When it rains, it pours. On Feb. 22, Gov. Quinn in his budget address said Illinois faces serious budget issues. On March 2, Mayor Tisdahl in her state of the city address said Evanston faces a challenging economic climate.
The message from our political leaders — higher taxes and lower services are likely to continue. Be prepared. Think about that next week when you vote.
On March 20 voters will decide two referendum issues with significant financial implications — whether to eliminate Evanston Township and whether to spend $48 million on new school construction projects.
Presentations for eliminating Evanston Township indicate the City of Evanston can provide the same services and taxpayers could save $500,000 each year.
The D65 School Referendum will increase annual taxes $127 for a $400,000 house in Evanston.
That may not sound like much.
But if current trends of property tax bills rising at double the rate of inflation continue, the owner of that $400,000 house, who now pays a total of about $8,000 per year in real estate taxes, will have to pay $10,000 or more a year five years from now.
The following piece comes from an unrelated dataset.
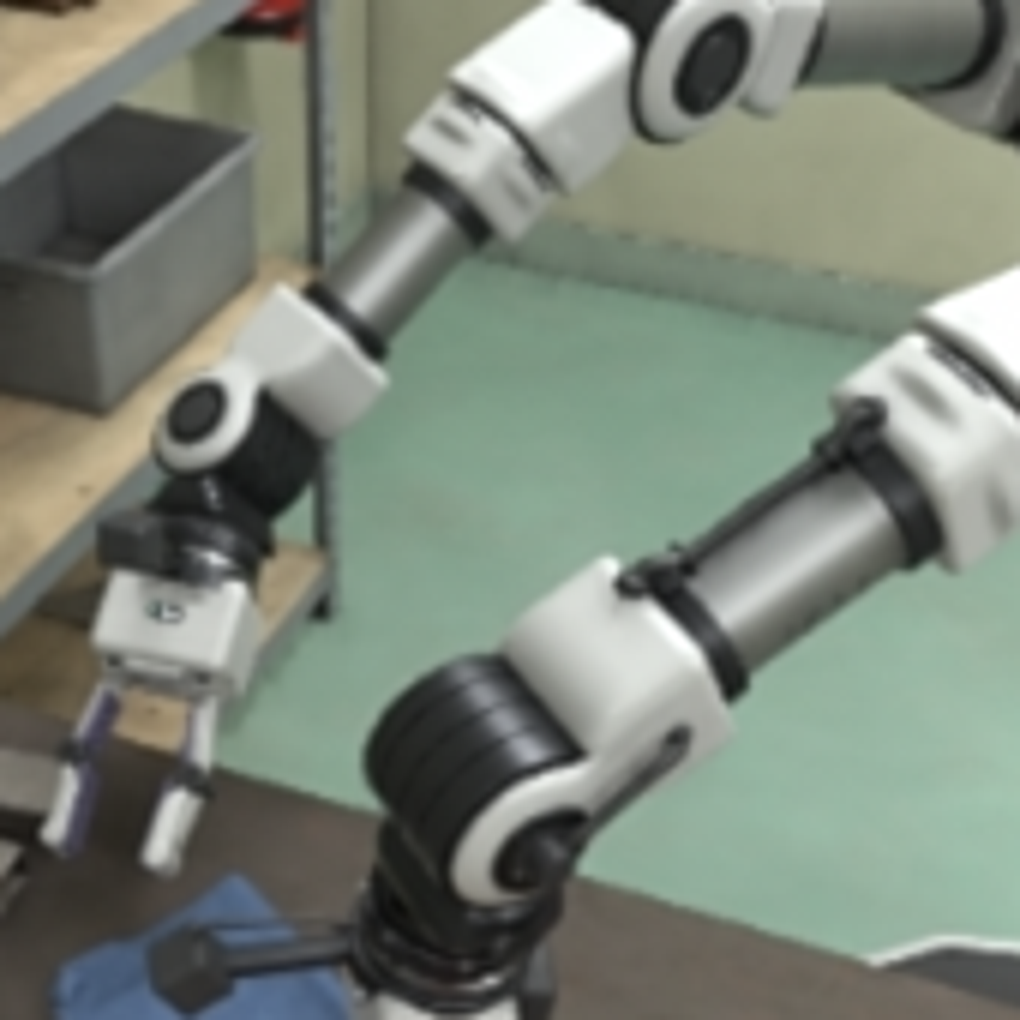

And why is that likely? In addition to normal cost increases, our state and local budgets are being impacted by rising pension, retiree health care, and Medicaid costs.
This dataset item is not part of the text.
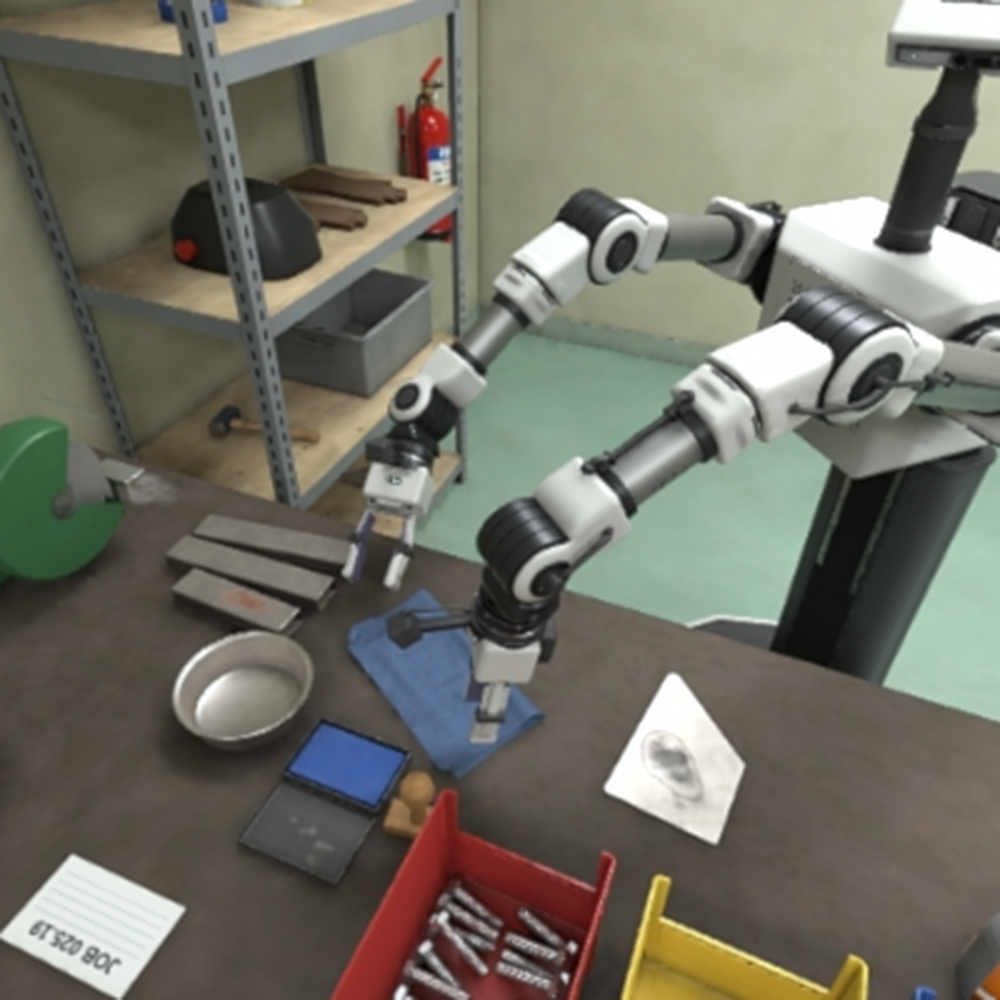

Most people know Illinois is in terrible financial shape. But the reported $85 billion of underfunded state pensions understates the magnitude of the problem. That's because state pension funds use unrealistically high investment assumptions.
Our largest fund, the Teachers Retirement System, currently assumes 8.5 percent for its investment return compared with other funds which assume 7.5 percent.
TRS is conducting a normal review of its assumptions and results will be released by mid-year. Stay tuned.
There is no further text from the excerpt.